No veía en mis padres la explosión de amorosa satisfacción que se manifestaba en las otras parejas al reencontrarse, abrazados fuertemente, vertiendo lágrimas de alegría y de temor por tantos meses de congoja, que les hacía reír y llorar al propio tiempo. Mis padres desarrollaban una ceremonia, sujeta siempre a los mismos puntos, que me era bien conocida. Mi madre, después de asistir a la exposición de cuanto el rey le ofrecía, acababa dirigiéndose a él: «Os devuelvo, señor y rey, el reino que me entregasteis al marcharos: salvo y bien administrado».

Mi padre lo conocía. Y en todas las ocasiones lo manifestaba: era consolador saber que quedaba en casa una reina que sabía gobernar un pueblo. Aunque jamás lo reconociera delante de ella: como era su obligación traerle abundante botín, la reina debía gobernar durante su ausencia, y bien. Y a fe que ambos se esforzaban en cumplirlo espléndidamente, que en ello parecía irles la propia estimación. Como si nada desearan agradecerse.

Mi madre hablaba siempre en tono bajo, la voz moderada. El rey era ruidoso y explosivo en su alegría, y todavía más temido en su enojo, ante el que todos temblaban, excepto la reina.

«Más contento me encontraríais si hubieseis cuidado de la educación de mi hijo, que lo encuentro afeminado, de vivir entre mujeres.»

Ninguna alteración manifestaba ella. Antes bien elevaba sus ojos hasta los de su esposo, y le contemplaba unos instantes. Después replicaba:

«Quedaos vos en casa alguna vez y educadle, en vez de marcharos de vikingos todas las primaveras.»

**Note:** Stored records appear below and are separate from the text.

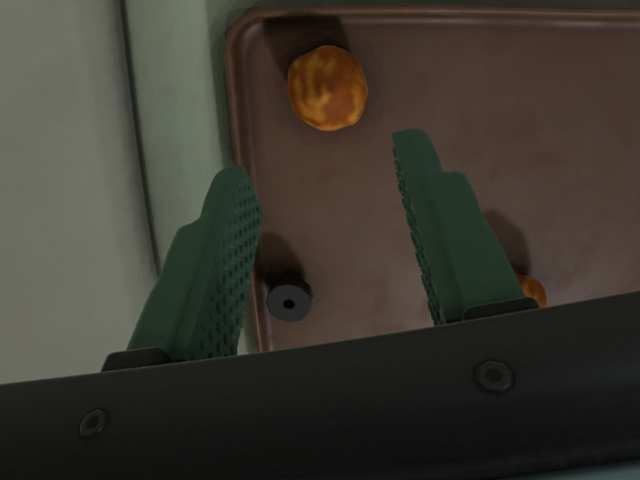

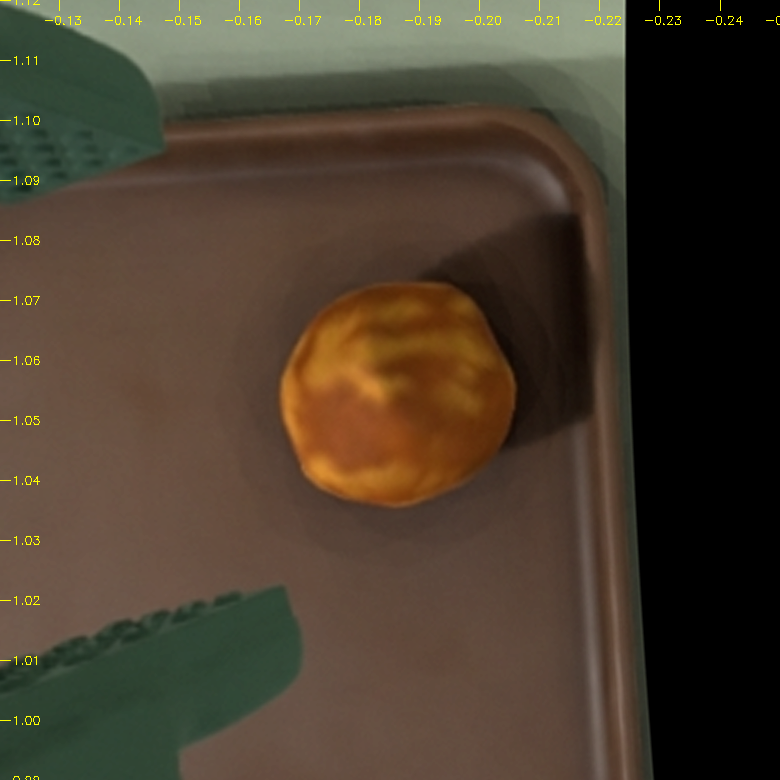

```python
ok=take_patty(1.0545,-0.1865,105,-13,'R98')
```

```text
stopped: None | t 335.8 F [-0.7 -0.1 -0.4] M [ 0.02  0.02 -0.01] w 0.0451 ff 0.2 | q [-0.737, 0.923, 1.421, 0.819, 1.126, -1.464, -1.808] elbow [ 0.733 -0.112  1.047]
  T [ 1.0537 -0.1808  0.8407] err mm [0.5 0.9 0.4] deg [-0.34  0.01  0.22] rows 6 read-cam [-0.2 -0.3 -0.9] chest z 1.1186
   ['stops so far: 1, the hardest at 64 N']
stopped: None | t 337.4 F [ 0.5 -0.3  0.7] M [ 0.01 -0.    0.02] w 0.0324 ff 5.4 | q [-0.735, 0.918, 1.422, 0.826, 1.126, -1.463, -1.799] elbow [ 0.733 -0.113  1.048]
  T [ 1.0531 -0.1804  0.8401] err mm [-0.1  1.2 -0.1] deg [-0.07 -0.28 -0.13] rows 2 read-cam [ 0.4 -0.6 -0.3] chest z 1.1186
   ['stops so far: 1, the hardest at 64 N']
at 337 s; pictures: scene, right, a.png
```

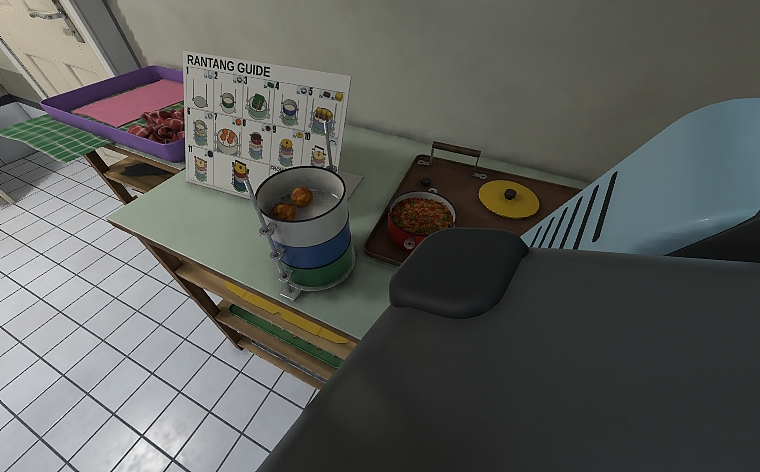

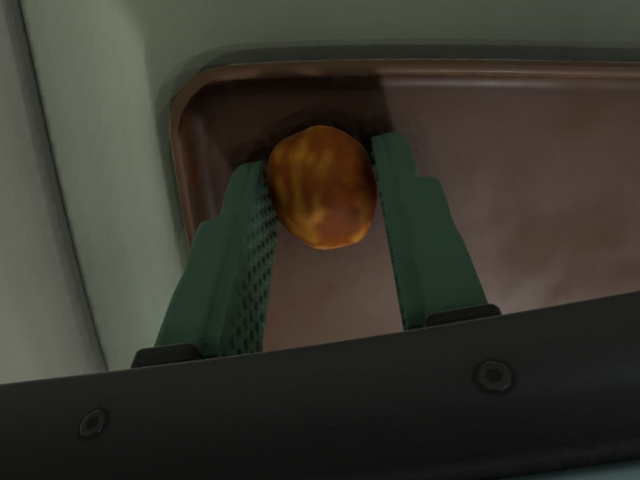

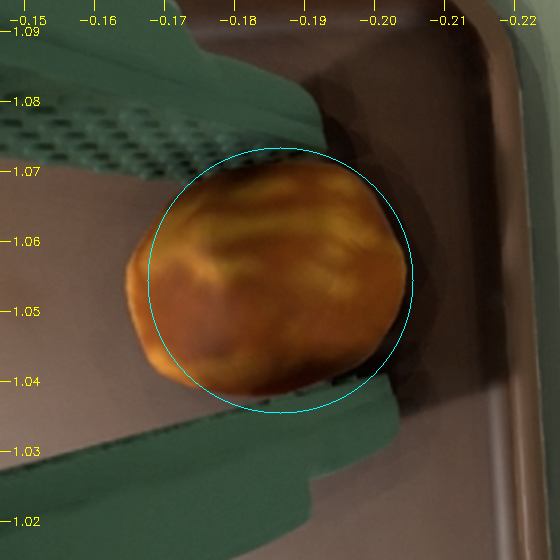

Había escuchado él este reproche muchas veces, pues idéntica escena se repetía cada año. Pero siempre expresaba la misma rabia:

«¿Cómo os preciaríais de ser la más rica entre todas las reinas del norte, si me quedase en Corona cuando se marchan mis hombres? ¿Cómo alimentaríamos nuestro reino, que es pobre, sin hierba para el ganado, sin tierras para cultivar grano? Razones de mujeres que no deberíais exponer vos, que sois reina. ¡Pero no gastaré más palabras! Me encargaré, puesto que ya ha crecido, de convertirle en un guerrero.»

Tras estas batallas verbales acostumbraba el rey salir de la larga casa, con manifiesto disgusto en su continente. Mi madre quedaba con sus doncellas clasificando el tesoro para distribuirlo en sus arcas, destinando una parte a sus labores, pues que con las doncellas consumía las horas en el taller de bordado, famoso por sus primores y la riqueza de sus trabajos, y cumplía con ello también una ceremonia que todos los años repetía.

Aunque en esta ocasión guardase en su pecho el temor, que yo adivinaba en sus caricias, pues se me había acercado y merodeaba con sus brazos, como protegiéndome. Temía, sin duda, que el tiempo le estaba robando mi corazón.